Negli ultimi anni diversi studi hanno intrecciato le scienze politiche alla psicologia, nel tentativo di capire perché scegliamo di schierarci dall’una o dall’altra parte politica e perché, in accordo o disaccordo con le nostre idee di base, finiamo per dare il nostro voto a qualcuno. Alcuni studiosi si sono concentrati sui fattori caratteriali degli elettori, altri sulle emozioni legate al comportamento politico, in particolare quella del disgusto.
Il disgusto è considerato dagli psicologi un’emozione “di base”, semplice e universale e che ha effetti molto chiari a livello di azione: genera evitamento. Pensiamo di trovarci davanti a un piatto pieno di un cibo che ci disgusta, perfino nell’odore; qualsiasi sia il nostro carattere respingeremo il piatto, o ci alzeremo e ce ne andremo.
Gli studiosi hanno confermato che una maggiore propensione al disgusto è legata a idee politiche conservatrici. Questa emozione, infatti, si collega a una inconscia visione del mondo come minaccia. Chi prova disgusto più facilmente prova, con altrettanta frequenza, un senso di timore nei confronti della realtà e dei suoi cambiamenti e tende a prediligere un sistema politico statico, protettivo, improntato al controllo.
Gli psicologi pensano che le idee politiche conservatrici siano utilizzate dalle persone come un modo per gestire, dentro di loro, la percezione della minaccia. Questo perché, come dicevamo, chi è conservatore vede il mondo come più disgustoso e pericoloso rispetto a chi è progressista.

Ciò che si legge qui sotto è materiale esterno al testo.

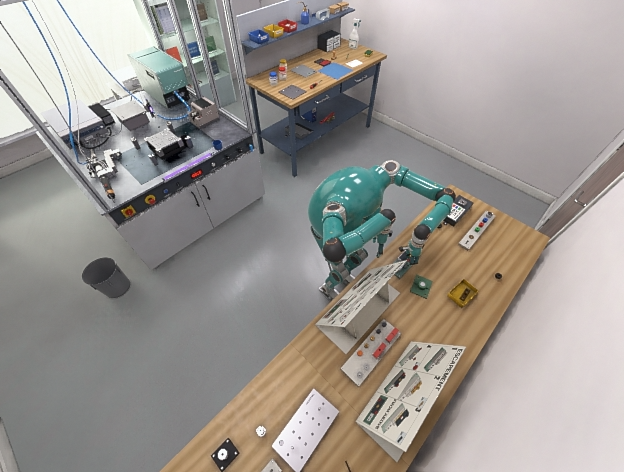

Il disgusto, in politica, si connette fortemente alle questioni legate all’identità e all’integrità di essa; le minacce più comuni a tale integrità si identificano negli stranieri, nelle persone non etero o non binarie, nei medicinali o nei vaccini, nelle droghe, nella possibilità di abortire. Chi è “allenato” a provare disgusto e di conseguenza è conservatore espliciterà tale tendenza con un atteggiamento nazionalista, anti-immigrazione, anti-senzatetto, eteronormativo, ecc.
C’è un altro modo in cui la politica occidentale è mediata dal disgusto e cioè attraverso la persuasione, la pubblicità. La comunicazione politica infatti utilizza da millenni toni e temi in grado di suscitare disgusto, un’emozione in grado di plasmare facilmente l’opinione pubblica e mettendola nelle condizioni di rifiutare le proposte degli avversari. Ci sono casi in cui l’intento di suscitare disgusto si rivela però un boomerang. Nelle elezioni politiche canadesi del ’93, un candidato puntò la propria campagna elettorale sulla denigrazione dell’avversario, che aveva un volto deforme. Calcò talmente tanto la mano su questo tasto che l’opinione pubblica, anziché provare disgusto per l’avversario “brutto”, provò disgusto proprio per l’accusatore, percepito come immorale e offensivo.
Chiariamo che questi studi, principalmente quelli che collegano il disgusto alle idee conservatrici, sono stati condotti con rigore scientifico e non mirano assolutamente a dare giudizi morali sulla destra o sulla sinistra. Gli atteggiamenti conservatori sono tradizionalmente tipici della destra, ma non sono un’esclusiva di questa parte politica e non sono comunque definibili in assoluto come buoni o cattivi. Quello che è interessante è valutare come le idee conservatrici siano maggiormente legate, rispetto a quelle liberal, a una percezione della realtà come “disgustosa”.